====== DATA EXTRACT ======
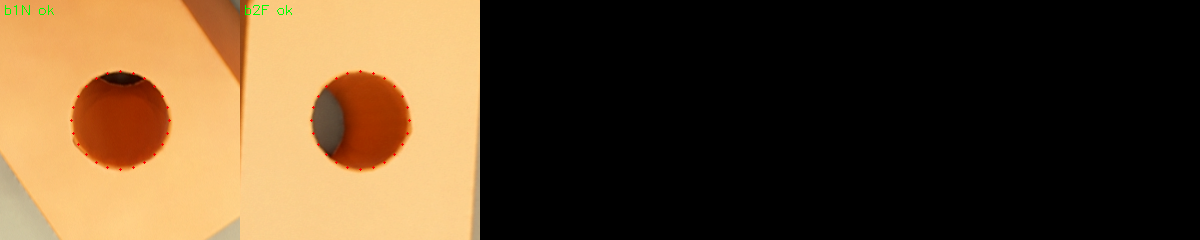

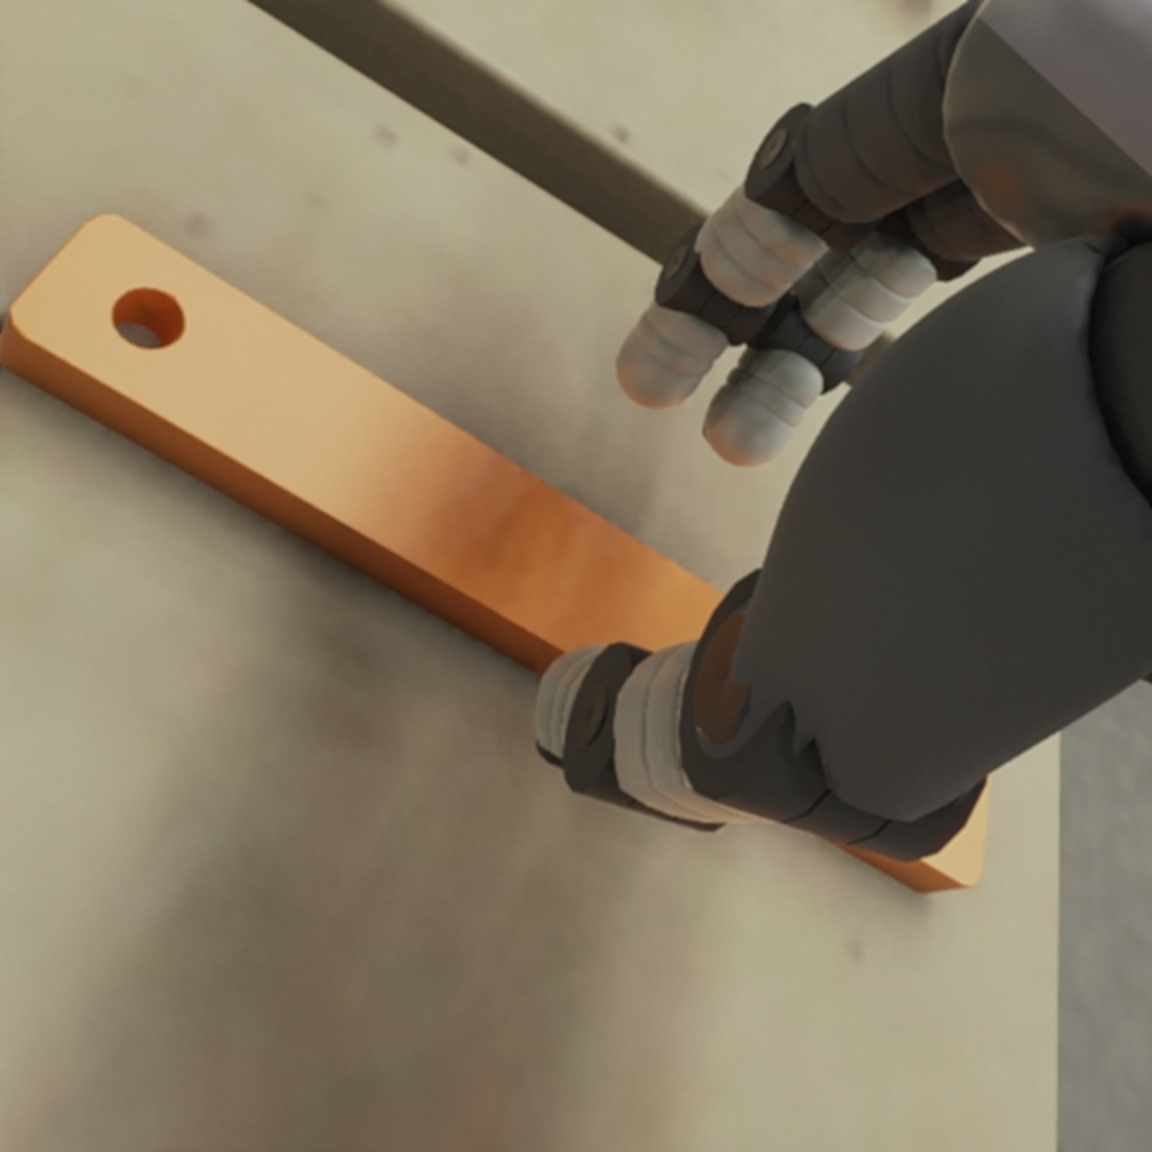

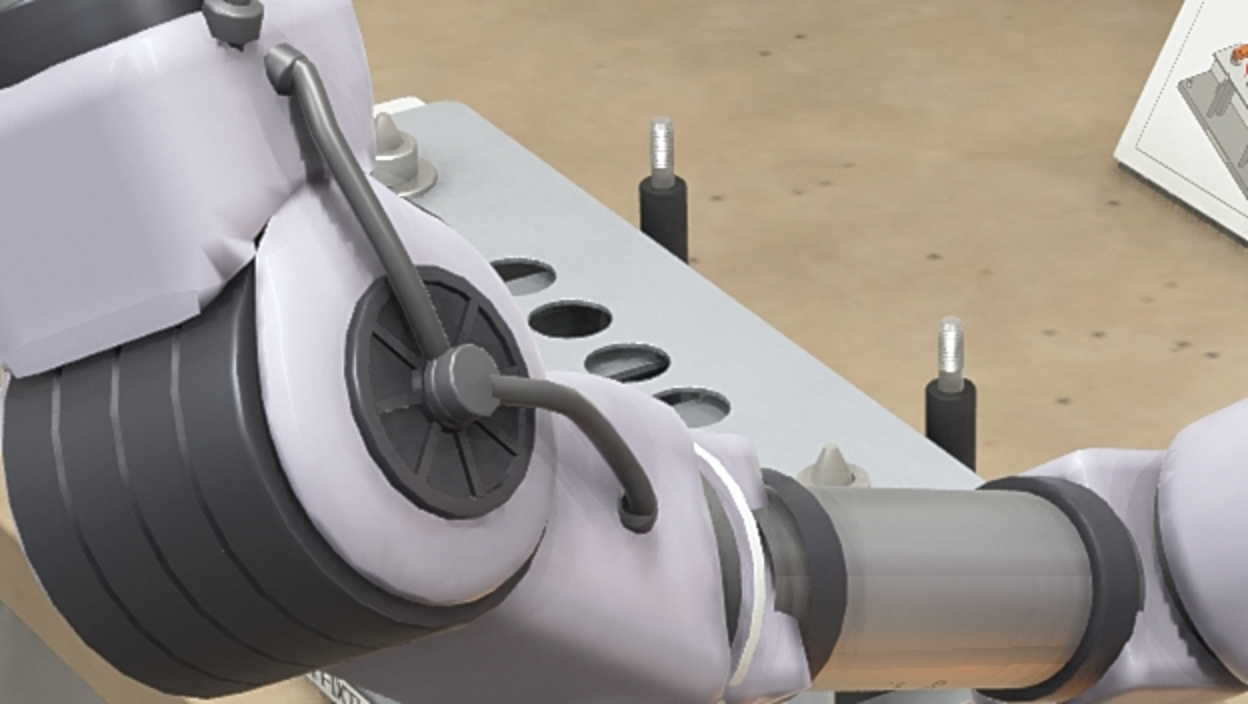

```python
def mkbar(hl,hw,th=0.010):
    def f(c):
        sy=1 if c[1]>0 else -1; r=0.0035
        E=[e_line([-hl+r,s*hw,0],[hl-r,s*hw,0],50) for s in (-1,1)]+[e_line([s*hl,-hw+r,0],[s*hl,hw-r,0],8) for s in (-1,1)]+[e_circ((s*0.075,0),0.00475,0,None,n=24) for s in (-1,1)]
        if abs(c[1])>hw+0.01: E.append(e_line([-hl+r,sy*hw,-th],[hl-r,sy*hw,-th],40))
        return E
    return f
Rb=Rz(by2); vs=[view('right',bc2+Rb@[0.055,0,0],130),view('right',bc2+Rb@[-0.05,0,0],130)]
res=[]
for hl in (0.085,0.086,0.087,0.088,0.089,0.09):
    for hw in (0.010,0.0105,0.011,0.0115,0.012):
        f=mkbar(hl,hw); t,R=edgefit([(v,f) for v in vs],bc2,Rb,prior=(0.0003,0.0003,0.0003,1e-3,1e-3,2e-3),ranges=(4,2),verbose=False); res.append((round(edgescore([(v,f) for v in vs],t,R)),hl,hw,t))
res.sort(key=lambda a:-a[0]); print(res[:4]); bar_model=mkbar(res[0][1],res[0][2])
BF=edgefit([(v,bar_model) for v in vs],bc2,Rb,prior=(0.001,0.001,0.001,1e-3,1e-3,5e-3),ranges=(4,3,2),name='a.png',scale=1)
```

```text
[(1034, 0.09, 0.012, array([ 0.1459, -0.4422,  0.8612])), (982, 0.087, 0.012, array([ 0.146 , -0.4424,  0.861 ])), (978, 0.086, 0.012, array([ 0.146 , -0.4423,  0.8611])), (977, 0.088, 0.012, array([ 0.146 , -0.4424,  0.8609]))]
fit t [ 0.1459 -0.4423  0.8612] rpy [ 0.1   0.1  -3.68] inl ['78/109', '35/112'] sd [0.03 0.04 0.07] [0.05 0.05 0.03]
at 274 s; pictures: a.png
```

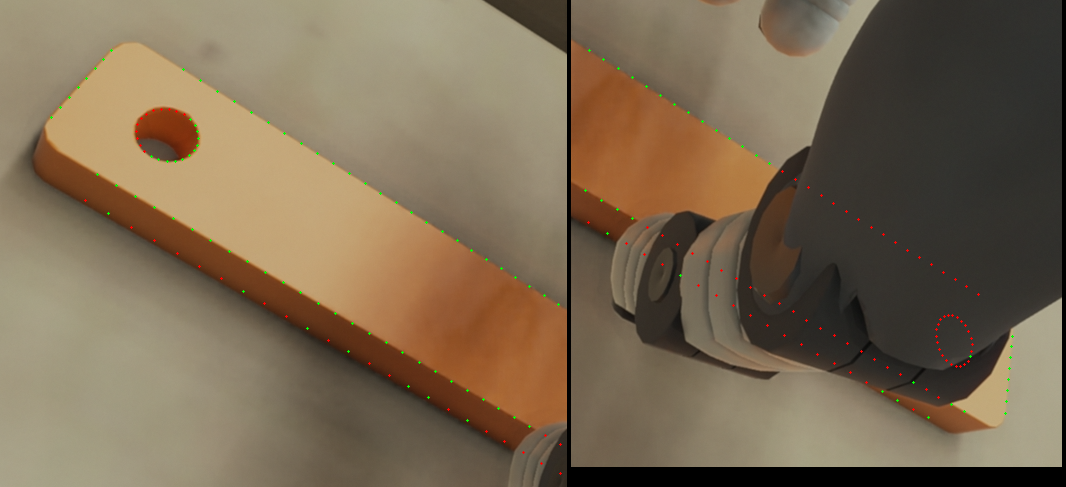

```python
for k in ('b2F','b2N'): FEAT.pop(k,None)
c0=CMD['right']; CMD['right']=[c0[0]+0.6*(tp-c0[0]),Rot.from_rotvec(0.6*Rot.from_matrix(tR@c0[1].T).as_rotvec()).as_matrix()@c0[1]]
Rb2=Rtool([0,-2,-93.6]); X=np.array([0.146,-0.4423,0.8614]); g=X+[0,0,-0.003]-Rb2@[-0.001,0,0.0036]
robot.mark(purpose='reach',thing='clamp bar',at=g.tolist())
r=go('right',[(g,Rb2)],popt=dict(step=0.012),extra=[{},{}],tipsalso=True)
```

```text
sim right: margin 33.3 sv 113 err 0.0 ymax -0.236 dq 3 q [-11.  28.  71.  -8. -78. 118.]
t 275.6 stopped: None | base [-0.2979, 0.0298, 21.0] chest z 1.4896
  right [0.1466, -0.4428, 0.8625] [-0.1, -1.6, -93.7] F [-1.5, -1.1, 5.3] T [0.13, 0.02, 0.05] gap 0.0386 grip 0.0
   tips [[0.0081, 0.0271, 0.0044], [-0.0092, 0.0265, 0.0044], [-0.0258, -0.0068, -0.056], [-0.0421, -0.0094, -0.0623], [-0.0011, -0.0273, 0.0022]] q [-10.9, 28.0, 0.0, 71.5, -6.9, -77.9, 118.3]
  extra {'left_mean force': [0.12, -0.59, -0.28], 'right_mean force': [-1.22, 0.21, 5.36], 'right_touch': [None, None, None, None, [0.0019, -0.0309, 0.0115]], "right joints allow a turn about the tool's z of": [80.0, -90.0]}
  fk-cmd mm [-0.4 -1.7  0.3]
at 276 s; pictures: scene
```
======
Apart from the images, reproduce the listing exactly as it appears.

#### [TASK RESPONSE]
```python
def mkbar(hl,hw,th=0.010):
    def f(c):
        sy=1 if c[1]>0 else -1; r=0.0035
        E=[e_line([-hl+r,s*hw,0],[hl-r,s*hw,0],50) for s in (-1,1)]+[e_line([s*hl,-hw+r,0],[s*hl,hw-r,0],8) for s in (-1,1)]+[e_circ((s*0.075,0),0.00475,0,None,n=24) for s in (-1,1)]
        if abs(c[1])>hw+0.01: E.append(e_line([-hl+r,sy*hw,-th],[hl-r,sy*hw,-th],40))
        return E
    return f
Rb=Rz(by2); vs=[view('right',bc2+Rb@[0.055,0,0],130),view('right',bc2+Rb@[-0.05,0,0],130)]
res=[]
for hl in (0.085,0.086,0.087,0.088,0.089,0.09):
    for hw in (0.010,0.0105,0.011,0.0115,0.012):
        f=mkbar(hl,hw); t,R=edgefit([(v,f) for v in vs],bc2,Rb,prior=(0.0003,0.0003,0.0003,1e-3,1e-3,2e-3),ranges=(4,2),verbose=False); res.append((round(edgescore([(v,f) for v in vs],t,R)),hl,hw,t))
res.sort(key=lambda a:-a[0]); print(res[:4]); bar_model=mkbar(res[0][1],res[0][2])
BF=edgefit([(v,bar_model) for v in vs],bc2,Rb,prior=(0.001,0.001,0.001,1e-3,1e-3,5e-3),ranges=(4,3,2),name='a.png',scale=1)
```

```text
[(1034, 0.09, 0.012, array([ 0.1459, -0.4422,  0.8612])), (982, 0.087, 0.012, array([ 0.146 , -0.4424,  0.861 ])), (978, 0.086, 0.012, array([ 0.146 , -0.4423,  0.8611])), (977, 0.088, 0.012, array([ 0.146 , -0.4424,  0.8609]))]
fit t [ 0.1459 -0.4423  0.8612] rpy [ 0.1   0.1  -3.68] inl ['78/109', '35/112'] sd [0.03 0.04 0.07] [0.05 0.05 0.03]
at 274 s; pictures: a.png
```


```python
for k in ('b2F','b2N'): FEAT.pop(k,None)
c0=CMD['right']; CMD['right']=[c0[0]+0.6*(tp-c0[0]),Rot.from_rotvec(0.6*Rot.from_matrix(tR@c0[1].T).as_rotvec()).as_matrix()@c0[1]]
Rb2=Rtool([0,-2,-93.6]); X=np.array([0.146,-0.4423,0.8614]); g=X+[0,0,-0.003]-Rb2@[-0.001,0,0.0036]
robot.mark(purpose='reach',thing='clamp bar',at=g.tolist())
r=go('right',[(g,Rb2)],popt=dict(step=0.012),extra=[{},{}],tipsalso=True)
```

```text
sim right: margin 33.3 sv 113 err 0.0 ymax -0.236 dq 3 q [-11.  28.  71.  -8. -78. 118.]
t 275.6 stopped: None | base [-0.2979, 0.0298, 21.0] chest z 1.4896
  right [0.1466, -0.4428, 0.8625] [-0.1, -1.6, -93.7] F [-1.5, -1.1, 5.3] T [0.13, 0.02, 0.05] gap 0.0386 grip 0.0
   tips [[0.0081, 0.0271, 0.0044], [-0.0092, 0.0265, 0.0044], [-0.0258, -0.0068, -0.056], [-0.0421, -0.0094, -0.0623], [-0.0011, -0.0273, 0.0022]] q [-10.9, 28.0, 0.0, 71.5, -6.9, -77.9, 118.3]
  extra {'left_mean force': [0.12, -0.59, -0.28], 'right_mean force': [-1.22, 0.21, 5.36], 'right_touch': [None, None, None, None, [0.0019, -0.0309, 0.0115]], "right joints allow a turn about the tool's z of": [80.0, -90.0]}
  fk-cmd mm [-0.4 -1.7  0.3]
at 276 s; pictures: scene
```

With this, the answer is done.